1. A method of communicating data comprising:
from a plurality of backhaul sites that are each configured to wirelessly communicate with a particular access point, dynamically selecting at least a first backhaul site; and
dynamically configuring at least one transmission parameter used to communicate a first backhaul data stream between the access point and the first backhaul site.
2. The method according to claim 1, further comprising selecting the transmission parameter from the group consisting of a transmit power, a data encoding scheme, a modulation scheme, and a transmission protocol.
3. The method according to claim 1, further comprising:
dynamically selecting at least a second backhaul site;
deriving the first backhaul data stream from a source data stream;
deriving at least a second backhaul data stream from the source data stream;
wirelessly communicating the first backhaul data stream between the access point and the first backhaul site;
wirelessly communicating the second backhaul data stream between the access point and the second backhaul site; and
combining the first backhaul data stream with the second backhaul data stream.
4. The method according to claim 3, wherein:
deriving the first backhaul data stream comprises generating the first backhaul data stream such that the first backhaul data stream is substantially equal to the source data stream;
deriving the second backhaul data stream comprises generating the second backhaul data stream such that the second backhaul data stream is substantially equal to the source data stream; and
combining the first backhaul data stream with the second backhaul data stream comprises soft combining the first backhaul data stream with the second backhaul data stream to generate a data stream that replicates of the source data stream.
5. The method according to claim 4, further comprising assigning to at least a portion of each of the first backhaul data stream and the second backhaul data stream a signal qualifier that indicates an amount of emphases to place on each of the respective data streams.
6. The method according to claim 3, wherein:
deriving the first backhaul data stream comprises generating the first backhaul data stream such that the first backhaul data stream is substantially equal to a first portion of the source data stream;
deriving the second backhaul data stream comprises generating the second backhaul data stream such that the second backhaul data stream is substantially equal to a second portion of the source data stream; and
combining the first backhaul data stream with the second backhaul data stream comprises merging the first backhaul data stream with the second backhaul data stream to generate a data stream that replicates the source data stream.

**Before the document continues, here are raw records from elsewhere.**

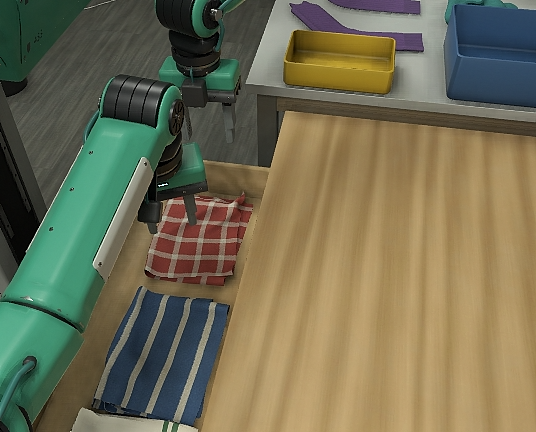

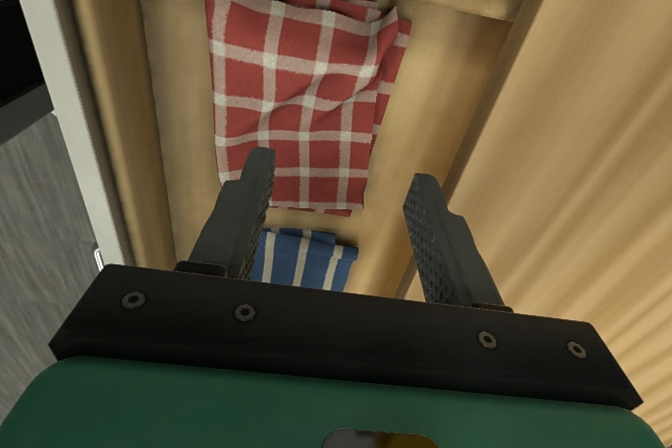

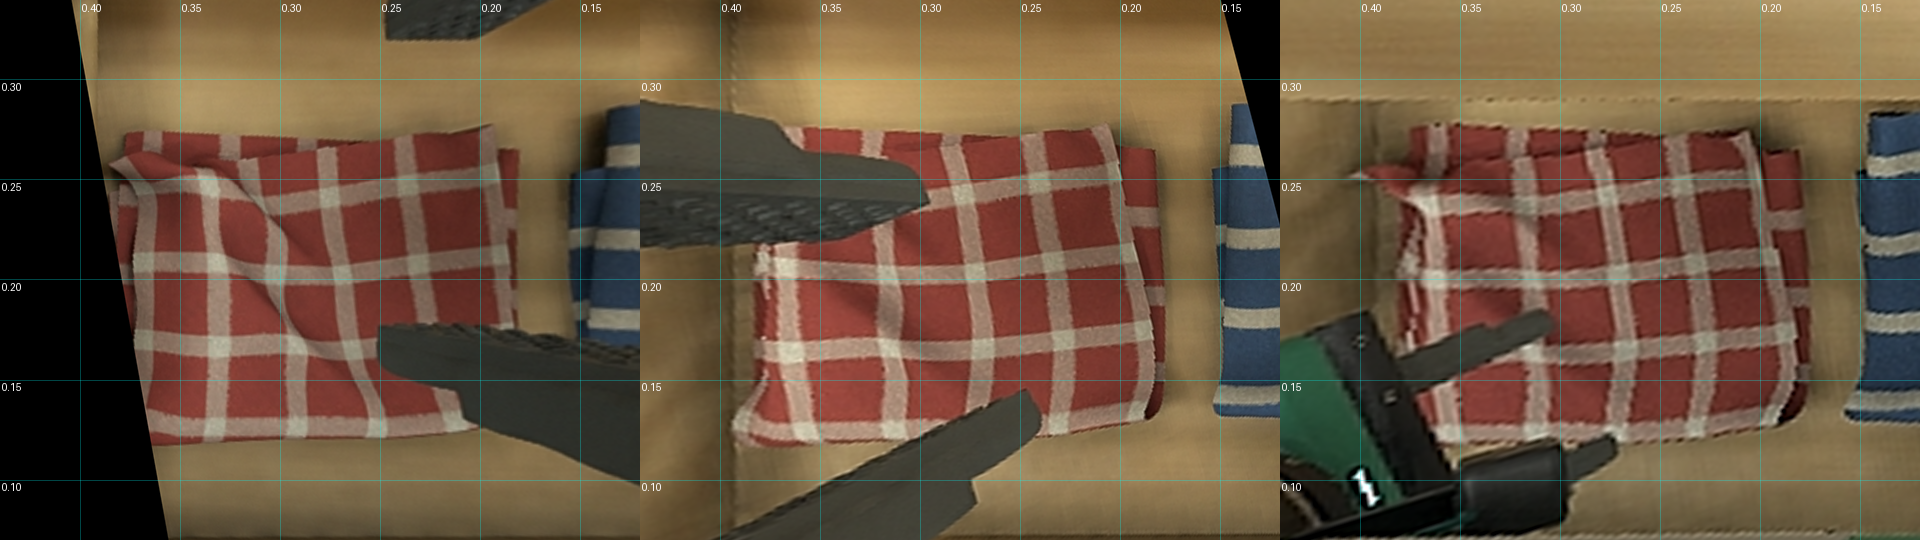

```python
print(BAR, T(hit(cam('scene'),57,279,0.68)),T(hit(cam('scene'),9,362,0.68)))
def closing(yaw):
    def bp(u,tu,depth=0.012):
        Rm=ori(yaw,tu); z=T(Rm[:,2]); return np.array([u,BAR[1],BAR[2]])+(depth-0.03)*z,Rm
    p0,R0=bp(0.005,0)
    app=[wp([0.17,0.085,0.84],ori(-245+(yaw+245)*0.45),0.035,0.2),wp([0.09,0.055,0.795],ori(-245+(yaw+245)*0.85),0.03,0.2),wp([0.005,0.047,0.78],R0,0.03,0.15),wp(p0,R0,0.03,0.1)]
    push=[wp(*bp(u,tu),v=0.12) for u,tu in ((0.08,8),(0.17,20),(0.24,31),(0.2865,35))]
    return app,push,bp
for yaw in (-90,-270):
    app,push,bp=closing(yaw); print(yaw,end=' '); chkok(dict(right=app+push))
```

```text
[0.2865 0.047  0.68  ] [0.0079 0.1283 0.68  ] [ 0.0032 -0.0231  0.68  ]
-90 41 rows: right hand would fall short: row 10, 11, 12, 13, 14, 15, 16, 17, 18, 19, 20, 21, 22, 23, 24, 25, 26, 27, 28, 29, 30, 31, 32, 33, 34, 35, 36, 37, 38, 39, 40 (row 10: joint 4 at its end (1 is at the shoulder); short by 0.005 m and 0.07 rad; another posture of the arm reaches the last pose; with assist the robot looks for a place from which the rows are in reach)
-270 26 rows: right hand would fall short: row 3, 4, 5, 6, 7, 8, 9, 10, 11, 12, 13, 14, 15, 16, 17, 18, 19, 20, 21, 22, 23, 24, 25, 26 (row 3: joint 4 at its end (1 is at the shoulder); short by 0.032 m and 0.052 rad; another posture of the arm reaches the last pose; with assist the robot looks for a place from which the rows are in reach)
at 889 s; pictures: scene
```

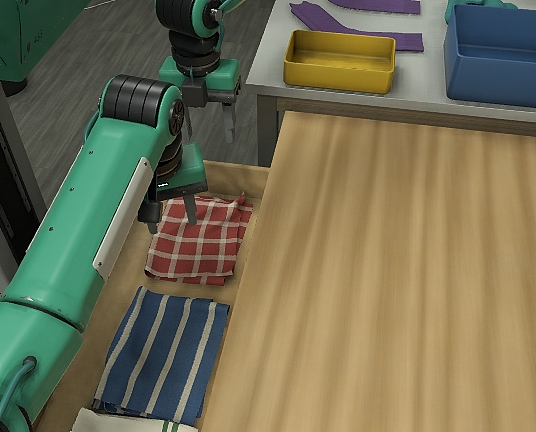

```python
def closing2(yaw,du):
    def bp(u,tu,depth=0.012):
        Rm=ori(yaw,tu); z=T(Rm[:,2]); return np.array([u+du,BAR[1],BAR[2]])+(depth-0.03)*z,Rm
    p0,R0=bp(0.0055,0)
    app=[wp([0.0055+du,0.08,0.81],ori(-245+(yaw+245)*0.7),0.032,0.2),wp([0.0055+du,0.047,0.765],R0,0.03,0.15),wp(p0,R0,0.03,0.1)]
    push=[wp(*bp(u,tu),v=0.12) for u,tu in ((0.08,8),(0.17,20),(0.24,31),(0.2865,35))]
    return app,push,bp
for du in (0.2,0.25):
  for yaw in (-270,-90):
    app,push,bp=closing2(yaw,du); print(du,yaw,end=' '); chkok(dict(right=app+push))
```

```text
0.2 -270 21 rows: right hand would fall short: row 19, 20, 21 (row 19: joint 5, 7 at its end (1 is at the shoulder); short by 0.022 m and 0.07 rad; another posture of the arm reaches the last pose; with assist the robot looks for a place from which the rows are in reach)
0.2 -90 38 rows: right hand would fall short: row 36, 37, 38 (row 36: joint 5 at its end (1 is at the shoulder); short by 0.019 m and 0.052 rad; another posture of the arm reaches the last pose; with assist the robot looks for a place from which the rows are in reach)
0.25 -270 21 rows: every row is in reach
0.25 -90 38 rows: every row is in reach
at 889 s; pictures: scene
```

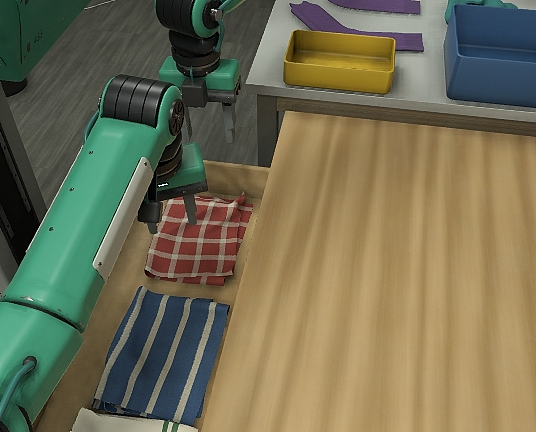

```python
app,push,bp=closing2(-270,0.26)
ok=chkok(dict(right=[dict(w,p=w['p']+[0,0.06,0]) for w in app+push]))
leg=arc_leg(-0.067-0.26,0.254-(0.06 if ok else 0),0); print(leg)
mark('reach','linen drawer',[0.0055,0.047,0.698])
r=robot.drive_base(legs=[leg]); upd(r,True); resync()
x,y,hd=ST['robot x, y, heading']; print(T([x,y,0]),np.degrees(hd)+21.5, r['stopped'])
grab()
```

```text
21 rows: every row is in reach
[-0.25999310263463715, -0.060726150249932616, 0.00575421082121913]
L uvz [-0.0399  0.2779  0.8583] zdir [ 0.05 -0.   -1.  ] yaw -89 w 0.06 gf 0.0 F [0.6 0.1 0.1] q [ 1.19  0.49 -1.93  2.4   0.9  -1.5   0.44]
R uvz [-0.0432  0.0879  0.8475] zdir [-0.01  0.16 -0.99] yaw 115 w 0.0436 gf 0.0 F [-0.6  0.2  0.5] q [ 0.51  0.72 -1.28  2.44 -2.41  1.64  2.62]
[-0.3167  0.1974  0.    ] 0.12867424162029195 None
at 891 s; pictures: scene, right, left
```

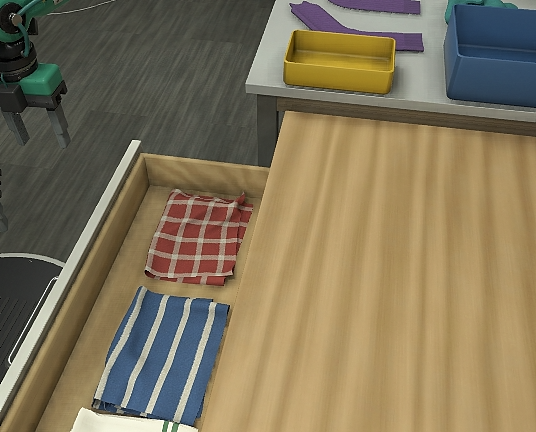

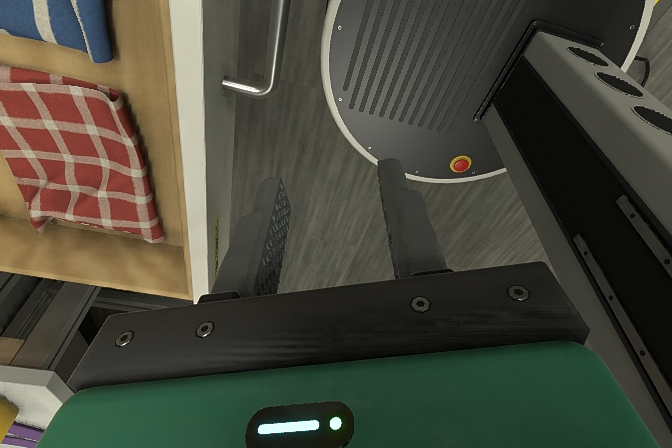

7. The method according to claim 6, further comprising dynamically selecting a size of the first backhaul data stream.
8. The method according to claim 3, wherein wirelessly communicating the first backhaul data stream comprises transmitting the first backhaul data stream in a frequency spectrum in which the access point communicates with a wireless communication device.
9. The method according to claim 8, wherein wirelessly communicating the second backhaul data stream comprises transmitting the second backhaul data stream in the frequency spectrum in which the access point communicates with the wireless communication device.
10. A method of communicating data comprising:
dynamically selecting a first backhaul site and at least a second backhaul site from a plurality of backhaul sites that are each configured to wirelessly communicate with a particular access point;
deriving a first backhaul data stream from a source data stream;
deriving at least a second backhaul data stream from the source data stream;
wirelessly communicating the first backhaul data stream between the access point and the first backhaul site;
wirelessly communicating the second backhaul data stream between the access point and the second backhaul site; and
combining the first backhaul data stream with the second backhaul data stream.
11. The method according to claim 10, further comprising:
dynamically configuring at least one transmission parameter used to communicate the first backhaul data stream; and
dynamically configuring at least one transmission parameter used to communicate the second backhaul data stream.
12. A communication system comprising:
an access point;
a first backhaul site configured to wirelessly communicate with the access point; and
a controller that dynamically configures at least one transmission characteristic of a backhaul data stream communicated between the access point and the first backhaul site.
13. The communication system of claim 12, wherein the transmission characteristic is selected from the group consisting of a transmit power, a data encoding scheme, a modulation scheme, and a transmission protocol.
14. The communication system of claim 12, further comprising:
at least a second backhaul site configured to wirelessly communicate with the access point; and
a combination/distribution site communicatively linked to the first and second backhaul sites, the combination/distribution site combining a first backhaul data stream with a second backhaul data stream.
15. The communication system of claim 14, wherein:
the first backhaul data stream is substantially equal to the source data stream;
the second backhaul data stream is substantially equal to the source data stream; and
the combination/distribution site soft combines the first backhaul data stream with the second backhaul data stream to generate a data stream that replicates the source data stream.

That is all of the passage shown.